Sur les murs de la Torre Aquila, située à l’extrémité sud du Castello del Buonconsiglio à Trente, siège des princes-évêques du XIIIe au XVIIIe siècle, se trouve l’un des cycles séculaires les plus célèbres du gothique international, celui consacré à la représentation des mois.
La date exacte de construction de cette tour n’est pas connue, mais il est établi que, vers la fin du XIVe siècle, l’évêque en exercice Georges de Liechtenstein (Nikolsburg, vers 1360 - Sporminore, 1419) a commandé sa rénovation dans le but de l’utiliser comme un espace strictement privé. C’est également à lui que l’on doit la commande du cycle des mois. Issu d’une famille aristocratique possédant de grands domaines en Moravie (région de l’actuelle République tchèque), Georges de Liechtenstein prit possession de son évêché de Trente en 1391, après avoir été prévôt de la cathédrale Saint-Étienne de Vienne. Le prince-évêque entendait réaffirmer ses droits princiers sur Trente et mener à bien un projet de restauration féodale, en consolidant son autorité sur la principauté et en rétablissant ses finances. Cette intention fut également soutenue par un certain nombre de commandes artistiques importantes, qui nous sont parvenues en bien moins grand nombre qu’au début. Cette attitude, en particulier la commande de la Torre Aquila, a été significative pour le territoire, car plusieurs familles aristocratiques de la région ont décidé de commander plusieurs cycles séculaires pour leurs résidences. Il s’agit notamment de l’important cycle pour le château de Roncolo, du cycle pour Castel Chiaro (aujourd’hui pratiquement perdu), pour le château de Wendelstein, pour le château de Schrofenstein et enfin pour le château de Montechiaro (au début du XXe siècle, les fresques ont été détachées et transportées au musée Ferdinandeum d’Innsbruck, l’actuel Tiroler Landesmuseum). Le projet de restauration féodale échoua: en 1407, Georges de Liechtenstein fut emprisonné et contraint de quitter Trente. Il est rappelé par une inscription sur un fragment de fresque au dernier étage de la Torre Aquila (ces peintures peuvent également être attribuées à la même main que celle qui a peint le cycle des mois).

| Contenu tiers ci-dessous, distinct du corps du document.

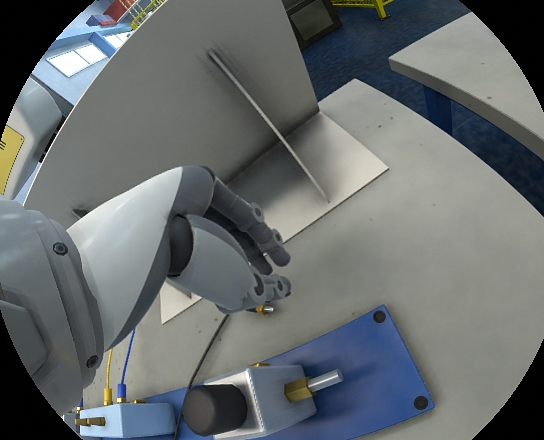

Le cycle des mois de la Torre Aquila est un précieux document visuel de la vie de cour et de la vie paysanne à la fin du XIVe siècle dans la région du Trentin. En effet, les mois ne sont pas indiqués de manière synthétique à travers une seule activité ou un seul élément, comme c’était le cas dans le passé, mais à travers une représentation plus articulée, dans laquelle des scènes de la vie paysanne et de la vie courtoise en plein air alternent dans le paysage marqué par le passage des saisons. Les activités liées à l’agriculture, à l’élevage et à l’artisanat sont représentées avec beaucoup de précision et de réalisme. En particulier, les outils agricoles sont décrits à l’identique dans le volume Bauernwerk de Paul Scheuermeier publié au milieu du XXe siècle.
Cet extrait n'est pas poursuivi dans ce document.